Andrew Tobias drinks his coffee, and ponders both the incredible sophistication of our division of labor and the incredible depth of our technological knowledge and collective capital stock.
Andrew Tobias - Money and Other Subjects: ...I would like to see someone write book called, quite simply, A Cup of Coffee. It would have a chapter on each element that’s involved – or at least as many as could fit (decaffeination? color printing on the sides of coffee cans?). And it would be written for a broad audience – who of us is not intrigued by how the world works? – but especially for high school kids. And there would be two points to it. One would be to teach a lot of stuff, like how running water works and how coffee is grown and what steel is (and who Bessemer and Carnegie were) and how hot it has to be to melt – and why whatever it’s in doesn’t melt, too (or, OK, but how did they forge that?) . . . so it could be a somewhat painless, maybe even fun, high school science text. But the bigger point would be to show the centuries of astonishing effort, sacrifice and genius that have gone into the simplest things we take for granted. The hugely complex interdependence of our world. And the cataclysmic tragedy it would be if, having come this far, we allowed our most primeval of fears and hatreds and superstitions to screw it all up. It’s just a cup of coffee . . . but it’s a darn good cup of coffee...
by Andrew Tobias
I
had a cup of coffee. Black.
Nothing
fancy.
Not
bad.
Of
course, to make the coffee I had to get some water from the tap. And for that, water had to get to the
tap (and I had to have a tap).
And
I needed electricity to run the coffee maker (and, yes, I needed the coffee
maker).
And
I needed the coffee, which in this case was grown in Colombia, which required a
boat or a plane to get it to my supermarket (which required a supermarket).
And
grinding the beans required a steel blade which required a steel mill and,
previous to that, iron ore and huge equipment to extract the ore from the
ground, and railroads to get it to the steel mill.
All
of which required a tremendous amount of accumulated ingenuity.
I’m not
saying Ben Franklin didn’t have coffee, and he certainly had tea, so, yes, one
could have done it a simpler way.

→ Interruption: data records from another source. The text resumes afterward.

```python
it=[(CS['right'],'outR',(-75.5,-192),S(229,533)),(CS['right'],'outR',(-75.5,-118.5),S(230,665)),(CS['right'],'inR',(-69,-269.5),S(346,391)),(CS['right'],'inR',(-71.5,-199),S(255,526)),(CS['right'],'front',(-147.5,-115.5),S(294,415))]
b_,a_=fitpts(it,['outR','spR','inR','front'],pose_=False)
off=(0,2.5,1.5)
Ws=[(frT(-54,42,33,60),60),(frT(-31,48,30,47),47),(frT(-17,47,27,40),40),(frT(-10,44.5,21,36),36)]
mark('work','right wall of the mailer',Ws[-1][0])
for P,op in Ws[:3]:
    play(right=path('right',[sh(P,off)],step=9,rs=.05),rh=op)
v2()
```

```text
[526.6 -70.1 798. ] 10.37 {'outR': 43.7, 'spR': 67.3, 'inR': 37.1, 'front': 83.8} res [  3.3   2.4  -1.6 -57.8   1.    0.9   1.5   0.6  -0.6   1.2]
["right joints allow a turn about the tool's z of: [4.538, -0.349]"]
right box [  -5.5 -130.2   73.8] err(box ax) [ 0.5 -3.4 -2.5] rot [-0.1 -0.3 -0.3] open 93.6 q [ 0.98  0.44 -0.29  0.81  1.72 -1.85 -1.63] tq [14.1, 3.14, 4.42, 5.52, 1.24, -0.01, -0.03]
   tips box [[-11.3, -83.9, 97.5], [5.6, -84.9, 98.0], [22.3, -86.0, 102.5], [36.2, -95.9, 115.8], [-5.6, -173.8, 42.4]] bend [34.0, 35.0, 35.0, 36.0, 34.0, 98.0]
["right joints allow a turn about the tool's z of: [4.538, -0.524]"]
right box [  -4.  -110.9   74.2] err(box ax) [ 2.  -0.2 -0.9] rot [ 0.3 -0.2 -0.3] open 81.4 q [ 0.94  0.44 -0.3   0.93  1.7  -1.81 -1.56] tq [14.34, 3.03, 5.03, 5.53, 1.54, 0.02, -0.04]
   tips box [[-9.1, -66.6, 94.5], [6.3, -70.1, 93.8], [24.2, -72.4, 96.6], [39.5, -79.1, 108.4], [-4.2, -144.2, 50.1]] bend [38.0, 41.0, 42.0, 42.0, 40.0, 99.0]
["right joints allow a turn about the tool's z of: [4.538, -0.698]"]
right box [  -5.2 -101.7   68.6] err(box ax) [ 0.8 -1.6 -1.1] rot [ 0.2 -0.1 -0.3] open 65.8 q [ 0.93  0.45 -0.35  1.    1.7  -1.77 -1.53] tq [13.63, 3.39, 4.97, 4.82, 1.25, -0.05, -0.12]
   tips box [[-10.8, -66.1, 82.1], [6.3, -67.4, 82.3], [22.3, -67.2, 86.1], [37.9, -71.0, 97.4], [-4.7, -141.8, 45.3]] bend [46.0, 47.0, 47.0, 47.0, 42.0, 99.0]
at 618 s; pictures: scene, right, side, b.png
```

After
five billion years, the planet and its inhabitants had evolved by Franklin’s
day to the point of organized agriculture, and cooking-by-fire and horse-drawn
transport. But I don’t think there was
running water.
There he was
– old Ben – on his roof, flying a kite in a thunderstorm (now there’s something
his mother should have warned him about), trying to make sense of – and, who
knows, someday perhaps harness – electricity.
This
wasn’t very long ago.
I
would like to see someone write book called, quite simply, A Cup of Coffee. It would have a chapter on each element
that’s involved – or at least as many as could fit (decaffeination? color
printing on the sides of coffee cans?).
And it would be written for a broad audience – who of us is not
intrigued by how the world works? – but especially for high school kids.
And
there would be two points to it. One
would be to teach a lot of stuff, like how running water works and how coffee
is grown and what steel is (and who Bessemer and Carnegie were) and how hot it
has to be to melt – and why whatever it’s in doesn’t melt, too (or, OK,
but how did they forge that?) . . . so it could be a somewhat painless,
maybe even fun, high school science text.
But
the bigger point would be to show the centuries of astonishing effort,
sacrifice and genius that have gone into the simplest things we take for
granted. The hugely complex
interdependence of our world. And the
cataclysmic tragedy it would be if, having come this far, we allowed our most
primeval of fears and hatreds and superstitions to screw it all up.
It’s
just a cup of coffee . . . but it’s a darn good cup of coffee.
Please
feel free to write this book.
This is an interesting proposal reminiscent of a proposal that was put forward in the pages of National Review Magazine by an author/English professor (I have forgotten her name) who recommended that high school students study a single play of Shakespeare's for one full year to be exposed to the enduring themes represented in his plays. The idea is even more similar to Leonard Read's much shorter but famous pamphlet, I, Pencil, a libertarian classic.